Financiar la muerte.

El derecho de propiedad no excluye a la muerte. Cada quien en su sepulcro, si no quieren ser tratados por las finas costumbres religiosas de los nazis o por la recaudación fiscal de cuerpos para la extensión de créditos por parte de su corporativo estatal local. A la fosa común, polvo somos y en polvo nos convertiremos. De ahí la esperanza invertida en el término pólvora, para la seguridad o por la justicia, para el crimen o por banalidad. En nombre de… siempre… en nombre de… Balas sin nombre propio, municiones que agitan gobiernos, que empobrecen, que te compadecen ya que nunca jamás soñarás. Todo asesinato es un suicidio, todo suicidio es un asesinato.

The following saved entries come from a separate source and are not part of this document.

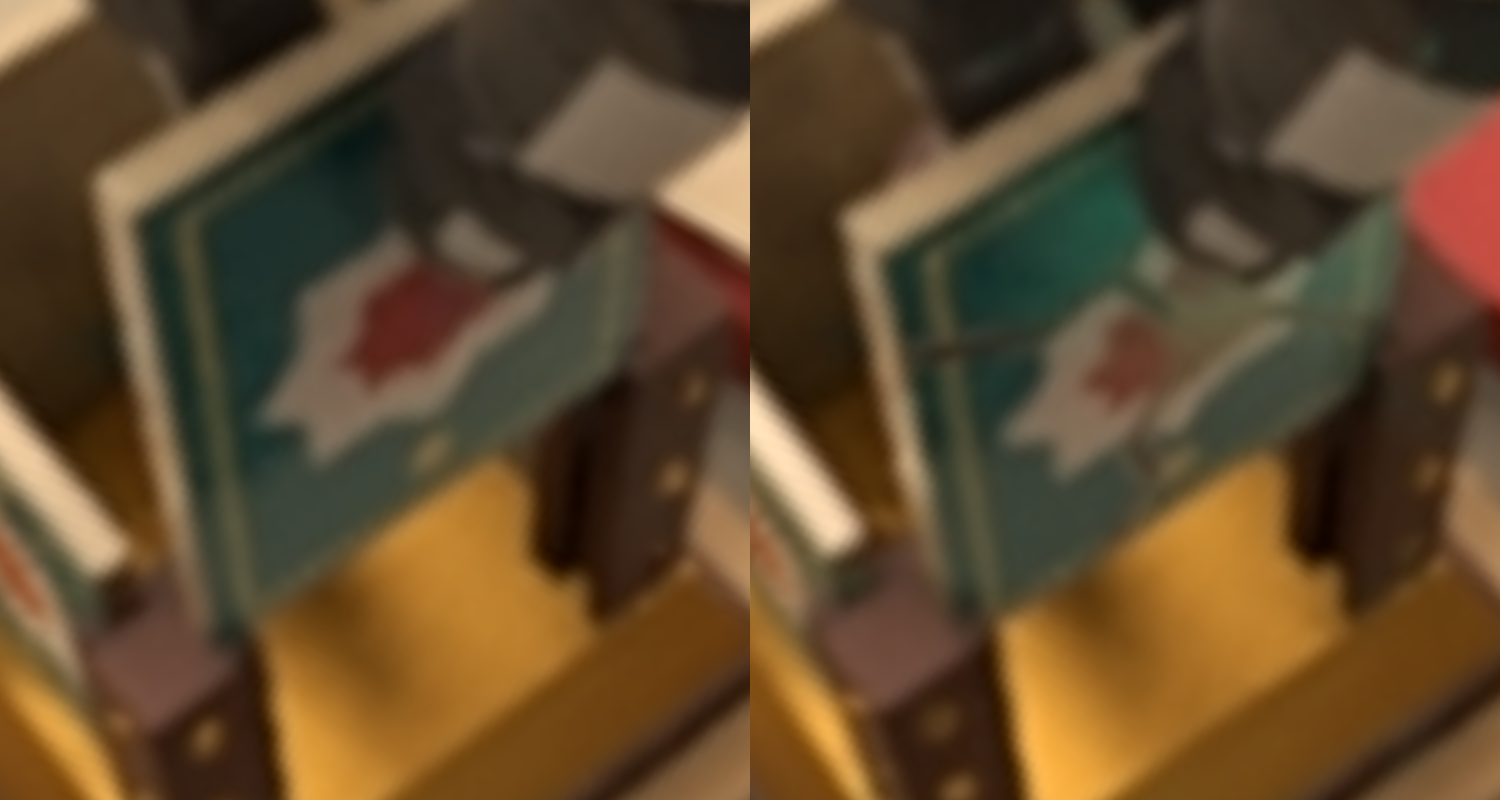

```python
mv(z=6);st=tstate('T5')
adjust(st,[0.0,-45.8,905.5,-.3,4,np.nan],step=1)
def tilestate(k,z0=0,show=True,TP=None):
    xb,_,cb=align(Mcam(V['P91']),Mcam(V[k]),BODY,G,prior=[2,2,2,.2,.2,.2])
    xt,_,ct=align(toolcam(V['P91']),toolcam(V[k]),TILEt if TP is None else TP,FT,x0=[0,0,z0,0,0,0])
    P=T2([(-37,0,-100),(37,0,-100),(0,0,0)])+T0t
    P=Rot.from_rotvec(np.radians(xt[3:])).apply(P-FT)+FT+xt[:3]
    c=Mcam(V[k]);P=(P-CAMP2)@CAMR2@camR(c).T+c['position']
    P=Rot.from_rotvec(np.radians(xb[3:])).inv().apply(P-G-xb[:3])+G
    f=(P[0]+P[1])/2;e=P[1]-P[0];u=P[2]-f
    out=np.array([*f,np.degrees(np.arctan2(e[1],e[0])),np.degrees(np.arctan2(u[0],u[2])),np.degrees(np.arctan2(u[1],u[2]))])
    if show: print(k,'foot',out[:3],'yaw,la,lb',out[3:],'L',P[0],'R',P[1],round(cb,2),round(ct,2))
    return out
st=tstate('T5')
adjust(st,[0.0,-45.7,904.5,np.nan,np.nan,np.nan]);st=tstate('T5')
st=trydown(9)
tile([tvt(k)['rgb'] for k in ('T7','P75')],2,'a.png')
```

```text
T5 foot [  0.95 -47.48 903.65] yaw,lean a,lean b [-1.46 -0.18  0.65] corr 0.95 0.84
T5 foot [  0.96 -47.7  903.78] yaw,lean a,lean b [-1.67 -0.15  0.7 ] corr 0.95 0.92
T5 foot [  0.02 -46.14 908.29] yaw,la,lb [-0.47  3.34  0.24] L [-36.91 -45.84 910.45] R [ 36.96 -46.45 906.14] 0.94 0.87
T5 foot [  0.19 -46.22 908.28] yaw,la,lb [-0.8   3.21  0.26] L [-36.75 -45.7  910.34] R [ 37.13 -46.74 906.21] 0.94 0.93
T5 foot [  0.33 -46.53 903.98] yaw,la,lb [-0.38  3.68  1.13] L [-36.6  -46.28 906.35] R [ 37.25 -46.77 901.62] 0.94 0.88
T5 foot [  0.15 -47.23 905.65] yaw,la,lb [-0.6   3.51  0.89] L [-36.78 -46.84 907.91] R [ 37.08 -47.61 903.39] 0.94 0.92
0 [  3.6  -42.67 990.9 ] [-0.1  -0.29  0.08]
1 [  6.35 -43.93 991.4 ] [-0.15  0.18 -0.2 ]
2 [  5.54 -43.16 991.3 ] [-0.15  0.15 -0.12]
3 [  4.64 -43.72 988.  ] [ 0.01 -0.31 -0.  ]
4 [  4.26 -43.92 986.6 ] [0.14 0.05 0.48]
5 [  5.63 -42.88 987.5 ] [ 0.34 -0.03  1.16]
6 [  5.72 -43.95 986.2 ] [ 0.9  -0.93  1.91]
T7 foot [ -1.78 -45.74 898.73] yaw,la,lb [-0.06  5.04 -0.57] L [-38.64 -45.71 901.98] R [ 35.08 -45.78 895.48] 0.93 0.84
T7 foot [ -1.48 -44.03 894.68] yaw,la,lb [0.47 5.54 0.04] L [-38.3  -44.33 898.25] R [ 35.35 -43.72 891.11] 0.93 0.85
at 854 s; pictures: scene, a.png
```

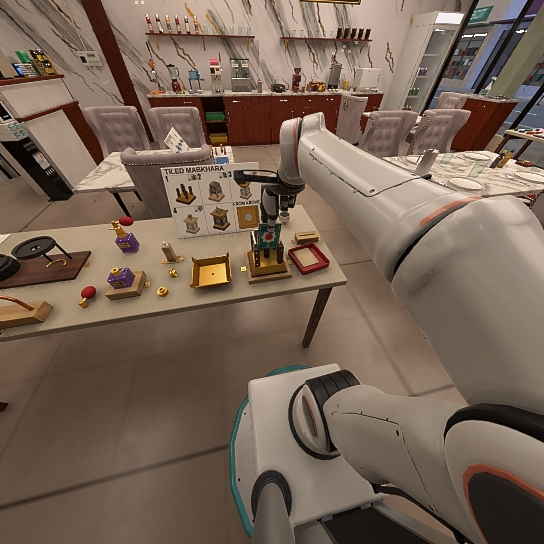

La vida laboral lo que hace es prolongar la vida que se nos sustrae al nacer y justificar la existencia de frases como “el derecho de existir por existir”. Nos derrumbamos hasta la autocompasión, hasta el patetismo de rogar por un bocado. Somos pobres, electos por el pueblo… Mientras las finanzas públicas remueven 7 mil millones de pesos de los fondos destinados a la educación, los funcionarios públicos en conjunto perciben salarios y bonos por el triple.

¿Cuándo volveremos simplemente a sentir la lluvia caer?